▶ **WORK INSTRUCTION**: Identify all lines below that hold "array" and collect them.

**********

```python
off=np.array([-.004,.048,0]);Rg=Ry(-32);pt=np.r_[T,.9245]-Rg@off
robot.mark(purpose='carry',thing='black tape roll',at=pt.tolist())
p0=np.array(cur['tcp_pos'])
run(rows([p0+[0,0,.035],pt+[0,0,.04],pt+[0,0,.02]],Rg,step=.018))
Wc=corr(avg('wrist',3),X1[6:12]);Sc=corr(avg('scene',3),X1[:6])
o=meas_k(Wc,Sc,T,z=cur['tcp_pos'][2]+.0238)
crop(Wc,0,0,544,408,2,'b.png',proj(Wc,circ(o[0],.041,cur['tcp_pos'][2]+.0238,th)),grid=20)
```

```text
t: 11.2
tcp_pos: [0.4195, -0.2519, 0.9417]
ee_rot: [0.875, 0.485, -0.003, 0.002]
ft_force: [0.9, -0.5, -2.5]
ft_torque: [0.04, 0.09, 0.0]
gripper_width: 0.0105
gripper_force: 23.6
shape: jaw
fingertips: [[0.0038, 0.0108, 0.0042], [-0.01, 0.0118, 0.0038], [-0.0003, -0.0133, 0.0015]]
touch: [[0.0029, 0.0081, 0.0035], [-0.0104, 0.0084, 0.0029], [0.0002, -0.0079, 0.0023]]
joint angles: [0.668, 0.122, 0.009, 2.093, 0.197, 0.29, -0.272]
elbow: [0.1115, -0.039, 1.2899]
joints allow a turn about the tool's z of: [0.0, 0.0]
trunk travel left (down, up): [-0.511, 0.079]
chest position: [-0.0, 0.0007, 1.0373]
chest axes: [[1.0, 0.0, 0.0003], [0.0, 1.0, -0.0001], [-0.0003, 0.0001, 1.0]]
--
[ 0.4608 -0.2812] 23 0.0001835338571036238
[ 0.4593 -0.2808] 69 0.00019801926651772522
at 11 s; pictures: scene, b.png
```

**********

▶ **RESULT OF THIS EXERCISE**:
off=np.array([-.004,.048,0]);Rg=Ry(-32);pt=np.r_[T,.9245]-Rg@off
p0=np.array(cur['tcp_pos'])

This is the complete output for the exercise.